Myriam Cottias, directrice de recherche au CNRS, directrice du Centre international de recherche sur les esclavages et post-esclavages (Ciresc) et chercheuse au Laboratoire caribéen de sciences sociales : Dès qu’il a été décidé d’instaurer une journée nationale, après la loi Taubira, le choix de la date a fait débat.

Certains plaidaient pour le 4 février car c’est ce jour-là, en 1794, que l’esclavage fut aboli la première fois en France. Mais son rétablissement, en 1802, par Napoléon, entachait cette date. D’autres voulaient le 27 avril, en souvenir de la seconde abolition, en 1848. Mais cela signifiait que la fin de l’esclavage était le seul fait de la République, sans tenir compte des soulèvements d’esclaves.

Une association, le CM98, proposait le 23 mai, en référence à une manifestation de 1998 qui avait rassemblé un collectif d’associations des Outre-mer demandant la reconnaissance de l’esclavage comme crime contre l’humanité.

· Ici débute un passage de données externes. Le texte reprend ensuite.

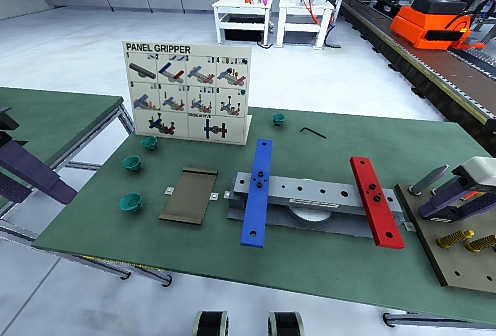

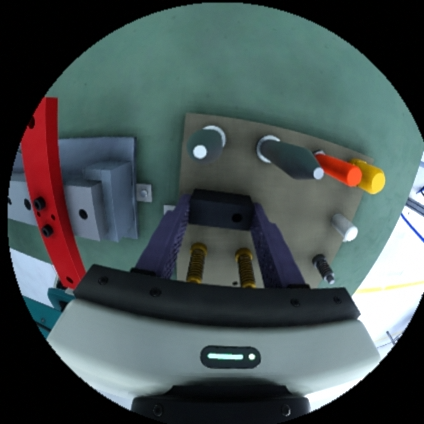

Finalement, en 2006, et sur proposition du Comité pour la mémoire de l’esclavage, alors présidé par l’écrivaine guadeloupéenne Maryse Condé, le président Chirac a choisi le 10 mai – en référence au 10 mai 2001, quand la loi Taubira fut adoptée.

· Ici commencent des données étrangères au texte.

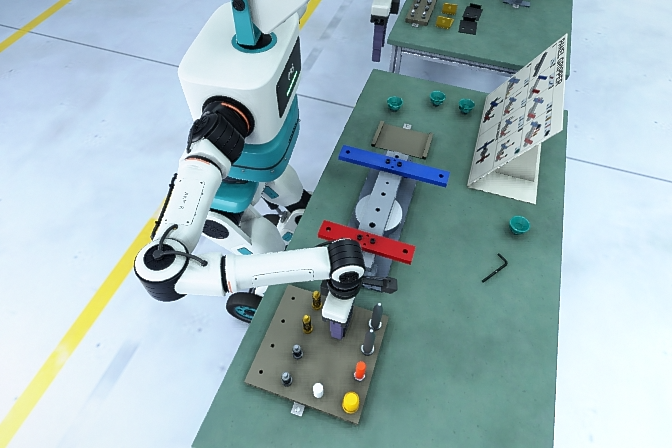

C’est devenu la « Journée nationale des mémoires de la traite, de l’esclavage et de leur abolition ». Par ce choix de compromis, il s’agissait que toute la nation se retrouve. Cependant, une deuxième date de commémoration, le 23 mai, a été inscrite en 2016, comme « Journée nationale d’hommage aux victimes de l’esclavage ».

En clair, le 10 mai célèbre l’abolition et notamment son grand artisan, Victor Schœlcher, un Blanc ; tandis que le 23 mai est dédié aux victimes de l’esclavage. Cela racialise la commémoration (« Blanc » contre « Noirs ») et dévoie l’esprit de la loi Taubira.

  • L’essentiel n’est-il pas de célébrer l’abolition ?

Myriam Cottias. Oui, mais celle-ci doit être considérée dans toute son historicité, car elle fut le fruit d’un long processus.

  • Philosophique d’abord, la pensée politique ayant accepté peu à peu le principe d’une égalité du genre humain.
  • Économique ensuite, quand le sucre de betterave, produit de façon industrialisée dans le nord de la France, s’est avéré plus rentable que le sucre de canne des colonies.
  • Politique enfin, car dès les débuts de la colonisation, il y eut des révoltes successives d’esclaves, ou plutôt d’« esclavisés » comme je préfère dire, pour bien signifier que ces personnes, quoique prises dans un système de domination extrême, restaient des êtres humains, pas des choses.

Les esclavisés n’avaient pas forcément les moyens de grands soulèvements, mais ils se sont battus pour leur liberté. La révolte de Saint-Domingue, en 1791, fut même un cataclysme, longtemps oublié de l’histoire de France, et qui peine encore à y être réintégré. La colonie de Saint-Domingue, qui se situait sur l’île d’Hispaniola, dans les Caraïbes, produisait 80 % du sucre français ; elle faisait la richesse du pays, lui assurant une balance commerciale positive. Y vivaient des colons, des esclaves, mais aussi des affranchis, appelés « libres de couleur », et parfois extrêmement riches.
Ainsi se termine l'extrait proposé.